Возвращаться в детство для нее не очень-то приятно. В ту область времени Дина старается лишний раз не заглядывать.
Как хорошо, когда тихо. Когда вокруг обыкновенное отсутствие звуков. Ты наедине с собой. Ты спокоен и не ждешь от тишины увесистой оплеухи. Похоже, что это роскошь, которую может себе позволить не всякий.
Дина убрала волосы с лица и улыбнулась. Неизвестно, правда, как это у ней получилось.
Постояв, девушка направилась в ванную. Чтобы окончательно разогнать мрачную завесу вокруг себя, Дина принялась напевать.
Настроение сменилось на диаметрально противоположное: с тяжелого депрессивного отчаяния на эйфорию. Дина уже наблюдала это за собой. Замечали и отец с матерью. В таких случаях они принимались буквально следить за ней, ловили каждый жест, каждый взгляд, прислушивались к интонациям в голос.
Дина, конечно, понимала, чем родители занимаются, но молчала — до тех пор, пока она не перейдет границу, за которой наступит настоящее безумие, мать и отец ничего сделать не сумеют.

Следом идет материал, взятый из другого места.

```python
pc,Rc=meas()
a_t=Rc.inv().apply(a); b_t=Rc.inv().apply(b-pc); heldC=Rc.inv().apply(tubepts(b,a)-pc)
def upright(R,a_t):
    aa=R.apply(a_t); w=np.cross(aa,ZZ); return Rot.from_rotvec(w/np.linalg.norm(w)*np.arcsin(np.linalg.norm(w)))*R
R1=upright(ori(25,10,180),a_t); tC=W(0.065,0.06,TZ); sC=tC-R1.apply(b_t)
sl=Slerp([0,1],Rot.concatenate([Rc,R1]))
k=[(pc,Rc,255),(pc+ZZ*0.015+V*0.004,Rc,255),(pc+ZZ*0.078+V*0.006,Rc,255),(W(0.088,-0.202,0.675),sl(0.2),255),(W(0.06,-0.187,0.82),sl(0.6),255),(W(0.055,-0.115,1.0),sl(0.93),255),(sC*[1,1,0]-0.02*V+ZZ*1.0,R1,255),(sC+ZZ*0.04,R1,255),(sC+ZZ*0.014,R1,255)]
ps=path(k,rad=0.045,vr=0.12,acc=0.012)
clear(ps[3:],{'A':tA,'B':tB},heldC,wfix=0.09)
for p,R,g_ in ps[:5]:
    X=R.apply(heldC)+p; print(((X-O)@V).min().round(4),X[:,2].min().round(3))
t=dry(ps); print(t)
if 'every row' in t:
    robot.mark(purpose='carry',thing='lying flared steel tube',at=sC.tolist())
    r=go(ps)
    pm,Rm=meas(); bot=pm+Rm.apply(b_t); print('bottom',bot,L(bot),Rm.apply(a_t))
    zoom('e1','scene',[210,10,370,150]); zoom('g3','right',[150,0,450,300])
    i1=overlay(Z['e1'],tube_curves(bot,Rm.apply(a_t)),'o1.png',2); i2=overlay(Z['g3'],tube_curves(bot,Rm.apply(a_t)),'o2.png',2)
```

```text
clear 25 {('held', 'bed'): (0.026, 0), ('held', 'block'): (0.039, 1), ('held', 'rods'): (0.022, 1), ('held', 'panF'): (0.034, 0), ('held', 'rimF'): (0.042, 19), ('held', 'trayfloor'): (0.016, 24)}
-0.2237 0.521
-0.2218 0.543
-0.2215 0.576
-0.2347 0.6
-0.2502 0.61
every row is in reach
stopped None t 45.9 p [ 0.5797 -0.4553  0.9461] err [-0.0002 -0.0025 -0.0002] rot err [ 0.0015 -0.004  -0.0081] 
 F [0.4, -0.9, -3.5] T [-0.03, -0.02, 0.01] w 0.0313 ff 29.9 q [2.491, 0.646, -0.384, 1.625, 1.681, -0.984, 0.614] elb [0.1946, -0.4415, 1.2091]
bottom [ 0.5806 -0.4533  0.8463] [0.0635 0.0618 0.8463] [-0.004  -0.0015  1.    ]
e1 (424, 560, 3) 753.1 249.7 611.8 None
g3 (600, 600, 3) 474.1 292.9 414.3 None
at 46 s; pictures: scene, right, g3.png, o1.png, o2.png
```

Раньше Дина смертельно боялась врачей. Не обыкновенных. Тех, кто занимается психами.
Стоит попасть к кому-нибудь из них — особенно, в ее случае — и тебя навсегда запишут в число ненормальных. Тебя станут называть шизоидоми, и твоя школьная жизнь станет мучильней. Если не будут оскорблять в глаза, то шепотки насчет себя за спиной ты услышишь стопроцентно.
Долгое время Дина считала, что родители только и ждут удобного момента.

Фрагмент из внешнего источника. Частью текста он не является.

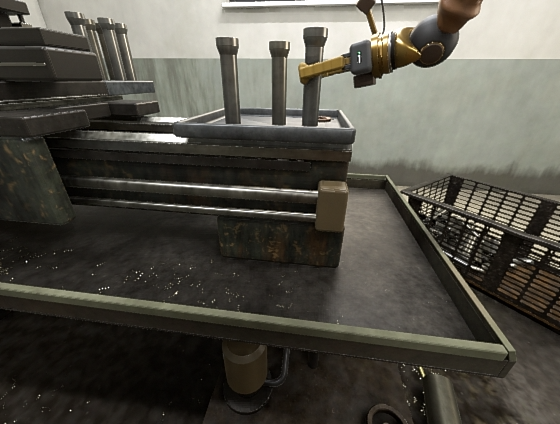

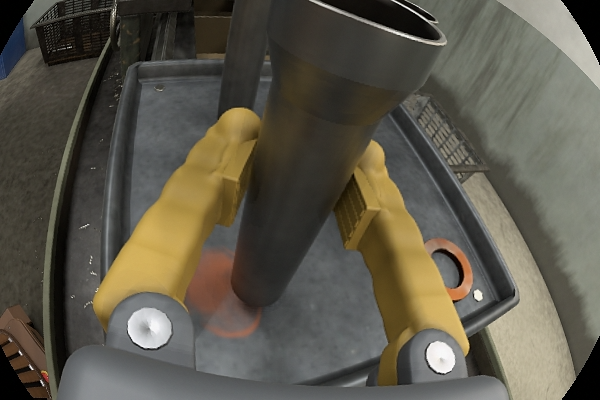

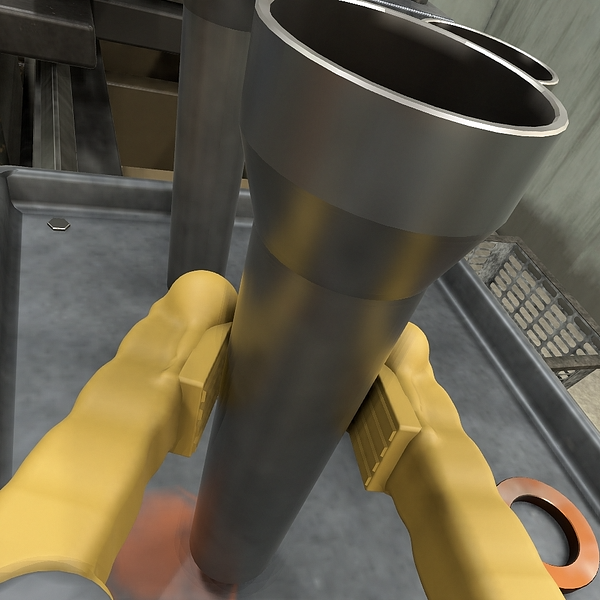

Как только дочка подбросит им веский повод, они отвезут ее в психушку.
Причем попросят врачей запереть ее подальше и замок сделать побольше. И навсегда. Ей предстоит умереть в дурдоме… — потому что она может быть опасной, а нормальные дети не выделывают таких фокусов. Не выдумывают привидений, не говорят сами с собой, не бросаются то в плач, то в хохот с интервалом в секунду.

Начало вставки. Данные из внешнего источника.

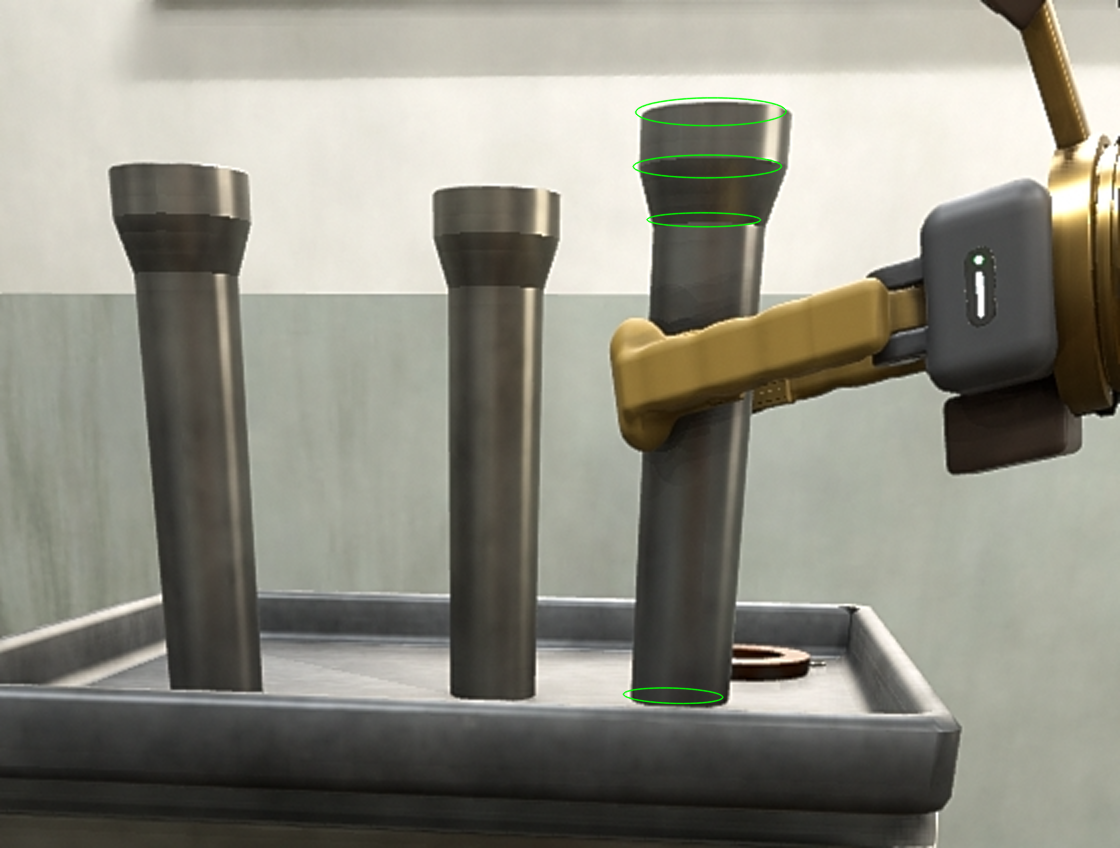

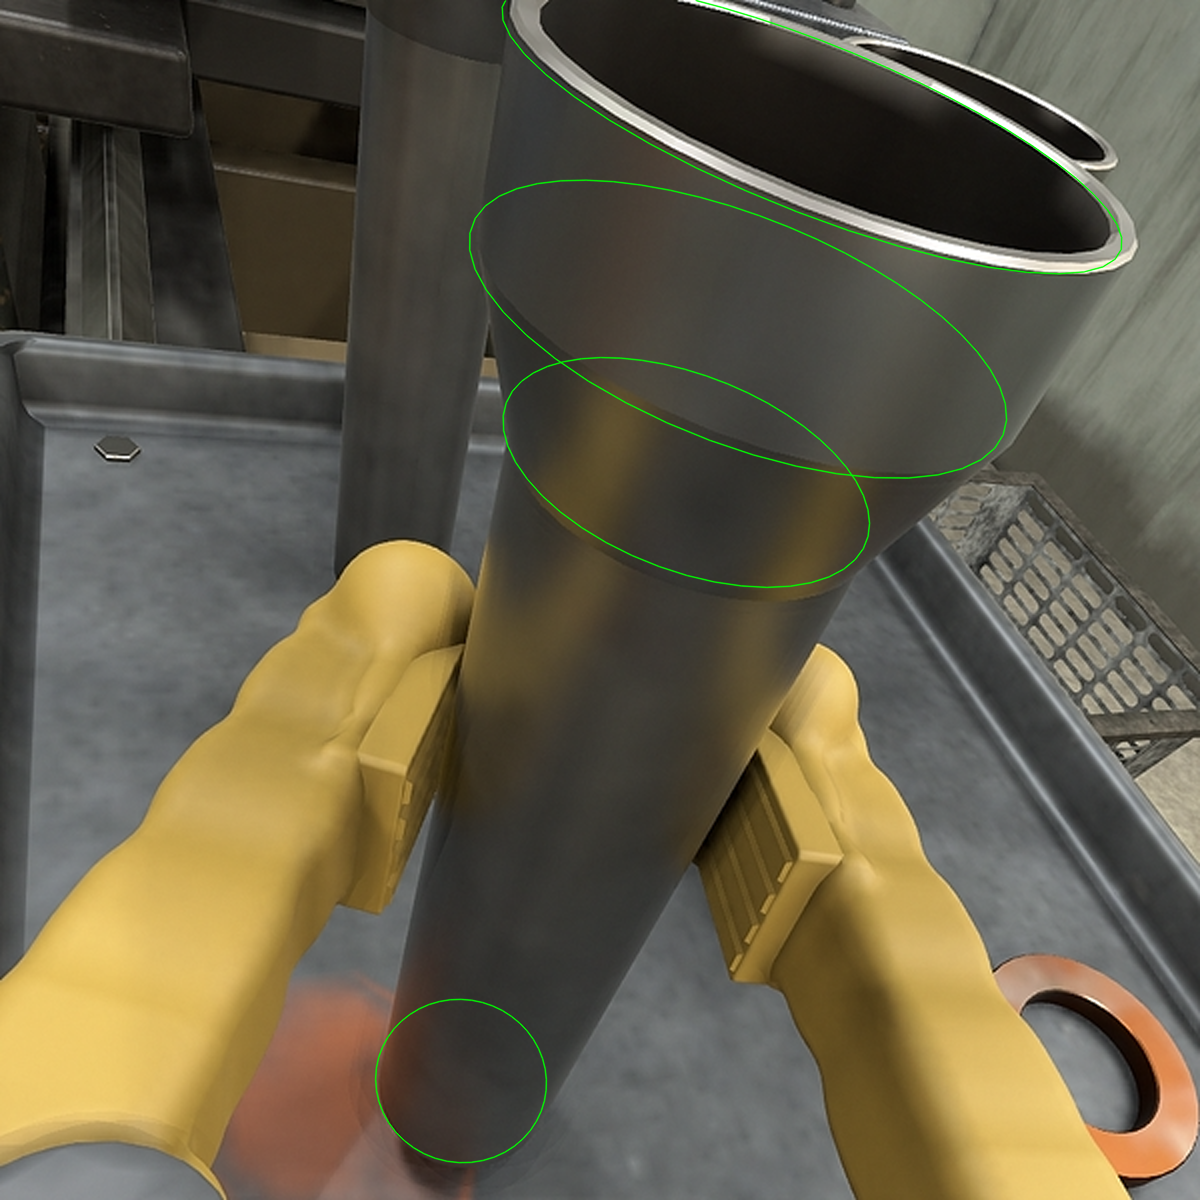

Дина думала, что родители втайне боятся ее. В глазах обоих она часто ловила страх смерти. Свойство этого страха Дина поняла недавно. И еще кое-что она поняла — в глазах родителей таилась обреченность, невыразимое и неосознаваемое ими чувство. Большую часть времени оно спало, но иной раз выходило наружу столь явственно, что Дину бросало в дрожь.
Сейчас они не способны запереть ее куда-либо. Если и были у них эти мысли, то, скорее всего, время давно их развеяло. Она научилась скрывать свои эмоции.
Дина вошла в ванную, повернула кран, включила воду. Перед этим тщательно закрыла дверь. Здесь еще чувствовалось тепло, и в воздухе витал запах шампуня и геля. Вода была действительно ледяной. Дина закрутила волосы и закинула их на спину, чтобы не лезли в лицо, и склонилась над раковиной.
Холод перехватил дыхание. Струйки побежали по щекам. Освежить разгоряченную кожу хватило трех пригоршней воды. В голове окончательно прояснилось.
Дина сняла с крючка полотенце, не сводя глаз со своего отражения в зеркале. Капли воды потекли по голой груди, оставили блестящие дорожки. Под глазами поселились синяки, лицо вытянулось. Очень похоже на это чудовище, которое она только что видела Дина вытерлась и пошла на кухню искать снотворное. Все лекарства находились на отдельной полке в навесном шкафу. Дина открыла его и поднялась на цыпочки, разыскивая пластмассовый пузырек с красной полосой. Снотворное часто пила ее мать, с шестнадцати лет страдавшая бессонницей. С некоторых пор Дина стала приворовывать у нее таблетки, но мать ничем не давала понять, что знает об этом. Обе стороны точно воды в рот набрали. На этот счет между ними существовало нечто вроде негласного договора.